R-Type is the series that says goodbye to everyone at a party twice

rtypefinal

R-Type Final (2004)

A performer needs to know when to bow out. There’s nothing worse than seeing an aged, washed-up athlete who just won’t admit it to themselves that they have reached ‘The End’. Their legs have gone, mentally they’re no longer that vital step or two ahead, they can no longer last the distance. No matter how prime an athlete they once were, time eventually caught up to them, as it always does. They just haven’t accepted that cruel fact yet.

It’s not just the sportspeople either – it seems all of show business suffers from a reluctance to accept that their day in the sun is long over. This has to be true, otherwise the Rolling Stones wouldn’t have embarked on their sixth Worldwide Farewell Tour. They even came to Ireland, for God’s sake. And as my grandad always observed, they only come here when they’re finished.

At least R-Type Final knew when to call it a day. As the name would obviously suggest, this was to be the last game in the R-Type series of horizontal space-shooter games. I’m sure there’s been a number of arcade ports since, and I think there was even some wayward R-Type Tactics game. But in terms of progressing the pulp space story and delivering a dedicated, no-nonsense shooter, this is the denouement of the series.

Or so I thought, when the fates conspired against me in the cruellest possible way. Alright, that’s a touch dramatic, but consider this – I wrote this piece a few months ago, before a new R-Type title was quietly announced. Its name? R-Type Final 2. You’re joking, aren’t you? How unlucky can I get?

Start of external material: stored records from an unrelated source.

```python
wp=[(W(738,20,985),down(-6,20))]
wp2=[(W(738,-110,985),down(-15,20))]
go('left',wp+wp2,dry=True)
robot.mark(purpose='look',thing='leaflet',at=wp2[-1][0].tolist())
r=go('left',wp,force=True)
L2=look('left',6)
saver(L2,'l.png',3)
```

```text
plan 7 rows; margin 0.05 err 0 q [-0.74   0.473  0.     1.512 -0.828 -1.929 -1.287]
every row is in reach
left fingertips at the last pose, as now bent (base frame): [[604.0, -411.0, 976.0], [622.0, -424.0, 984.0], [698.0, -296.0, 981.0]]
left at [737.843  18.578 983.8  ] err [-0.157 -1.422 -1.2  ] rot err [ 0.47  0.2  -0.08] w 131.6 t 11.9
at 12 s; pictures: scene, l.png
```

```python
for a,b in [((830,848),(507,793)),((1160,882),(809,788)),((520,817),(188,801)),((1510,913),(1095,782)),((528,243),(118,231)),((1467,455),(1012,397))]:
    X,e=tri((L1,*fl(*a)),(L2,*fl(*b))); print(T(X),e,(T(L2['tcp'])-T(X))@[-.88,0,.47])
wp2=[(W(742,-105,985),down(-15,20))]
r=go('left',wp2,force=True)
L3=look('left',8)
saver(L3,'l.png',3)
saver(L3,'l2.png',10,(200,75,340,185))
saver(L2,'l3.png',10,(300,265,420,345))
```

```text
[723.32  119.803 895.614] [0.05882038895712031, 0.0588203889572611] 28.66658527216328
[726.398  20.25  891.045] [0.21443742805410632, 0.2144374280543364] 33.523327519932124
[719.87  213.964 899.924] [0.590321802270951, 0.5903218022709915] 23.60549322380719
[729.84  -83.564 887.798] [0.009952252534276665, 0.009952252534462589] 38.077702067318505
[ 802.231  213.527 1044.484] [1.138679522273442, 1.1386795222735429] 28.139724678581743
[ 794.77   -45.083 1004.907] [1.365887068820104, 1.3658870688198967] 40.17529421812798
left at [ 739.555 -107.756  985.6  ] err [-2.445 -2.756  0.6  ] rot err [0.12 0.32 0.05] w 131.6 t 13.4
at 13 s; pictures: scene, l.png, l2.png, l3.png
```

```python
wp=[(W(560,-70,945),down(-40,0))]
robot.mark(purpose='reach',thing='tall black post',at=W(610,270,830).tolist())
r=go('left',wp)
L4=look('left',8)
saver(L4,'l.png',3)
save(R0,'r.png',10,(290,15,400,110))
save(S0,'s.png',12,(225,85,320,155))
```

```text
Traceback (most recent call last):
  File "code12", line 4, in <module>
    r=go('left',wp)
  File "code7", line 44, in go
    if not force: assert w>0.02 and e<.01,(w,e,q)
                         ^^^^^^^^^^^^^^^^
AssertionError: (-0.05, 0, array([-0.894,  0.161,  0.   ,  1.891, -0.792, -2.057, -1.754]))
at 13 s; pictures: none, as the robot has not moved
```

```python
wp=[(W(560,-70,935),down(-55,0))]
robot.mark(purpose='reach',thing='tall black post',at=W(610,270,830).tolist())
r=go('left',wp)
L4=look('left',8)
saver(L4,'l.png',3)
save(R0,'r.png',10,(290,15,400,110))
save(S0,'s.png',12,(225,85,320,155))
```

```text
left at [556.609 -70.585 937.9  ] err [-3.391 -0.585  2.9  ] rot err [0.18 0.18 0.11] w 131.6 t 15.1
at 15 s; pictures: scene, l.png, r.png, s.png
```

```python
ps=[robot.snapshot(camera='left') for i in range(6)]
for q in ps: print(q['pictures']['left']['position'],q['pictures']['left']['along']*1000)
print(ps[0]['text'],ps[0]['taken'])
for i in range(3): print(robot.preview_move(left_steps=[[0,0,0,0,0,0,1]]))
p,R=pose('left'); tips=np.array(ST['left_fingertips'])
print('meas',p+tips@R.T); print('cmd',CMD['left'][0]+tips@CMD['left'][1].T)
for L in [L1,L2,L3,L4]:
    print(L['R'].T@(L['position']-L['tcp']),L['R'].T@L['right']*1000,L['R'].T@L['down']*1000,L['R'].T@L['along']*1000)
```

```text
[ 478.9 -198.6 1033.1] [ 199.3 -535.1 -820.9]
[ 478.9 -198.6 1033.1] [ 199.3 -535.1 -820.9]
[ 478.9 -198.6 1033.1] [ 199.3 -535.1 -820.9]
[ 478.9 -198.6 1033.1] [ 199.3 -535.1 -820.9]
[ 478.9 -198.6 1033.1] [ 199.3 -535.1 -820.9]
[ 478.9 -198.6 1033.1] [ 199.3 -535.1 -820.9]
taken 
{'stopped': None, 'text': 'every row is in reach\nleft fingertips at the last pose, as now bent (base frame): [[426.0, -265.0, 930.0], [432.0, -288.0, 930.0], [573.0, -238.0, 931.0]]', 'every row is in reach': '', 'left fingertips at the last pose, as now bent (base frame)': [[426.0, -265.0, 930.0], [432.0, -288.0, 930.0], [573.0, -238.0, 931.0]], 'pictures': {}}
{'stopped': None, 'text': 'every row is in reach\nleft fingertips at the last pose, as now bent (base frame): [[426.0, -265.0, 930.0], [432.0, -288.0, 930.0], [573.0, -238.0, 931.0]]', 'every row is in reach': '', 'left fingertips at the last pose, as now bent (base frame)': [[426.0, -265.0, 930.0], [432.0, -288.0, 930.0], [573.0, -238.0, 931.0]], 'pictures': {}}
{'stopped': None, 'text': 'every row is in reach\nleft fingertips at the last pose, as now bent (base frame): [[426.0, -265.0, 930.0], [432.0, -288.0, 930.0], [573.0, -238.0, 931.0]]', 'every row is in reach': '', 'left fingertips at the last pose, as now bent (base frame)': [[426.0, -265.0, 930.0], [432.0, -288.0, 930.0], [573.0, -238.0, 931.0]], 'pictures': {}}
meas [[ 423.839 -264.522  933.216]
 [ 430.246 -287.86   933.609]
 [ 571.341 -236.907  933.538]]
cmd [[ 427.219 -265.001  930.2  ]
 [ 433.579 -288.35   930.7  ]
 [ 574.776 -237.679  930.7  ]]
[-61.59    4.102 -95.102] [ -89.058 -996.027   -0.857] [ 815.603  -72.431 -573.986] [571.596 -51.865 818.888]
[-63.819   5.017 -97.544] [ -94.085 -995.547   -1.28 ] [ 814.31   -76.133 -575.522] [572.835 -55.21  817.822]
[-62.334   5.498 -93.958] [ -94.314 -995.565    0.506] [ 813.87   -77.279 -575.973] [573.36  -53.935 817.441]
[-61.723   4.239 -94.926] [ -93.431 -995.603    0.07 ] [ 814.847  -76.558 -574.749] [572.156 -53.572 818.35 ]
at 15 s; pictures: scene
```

The PS2 game has ‘Final’ in the title. And not in the same way that Final Fantasy became a running joke, because once Final Fantasy II came out you knew where you stood with that one. The in-game text for Final even made more than one reference to this being the last title. One of the ships was called ‘Curtain Call’, and another ‘Grand Finale’, for God’s sake. I suppose Final meant Final in the same way that Brexit means Brexit.

It’s a shame for the original Final (…) because I really got a kick out of them naming it like that. It’s a bit sad really that at the time, they thought this would be the end, but at least they made no bones about it. And now a sequel comes along and threatens to make R-Type Final look stupid. The devs just better hope the game turns out good, or I shall hunt them down and throw them into quicksand – your cards are marked.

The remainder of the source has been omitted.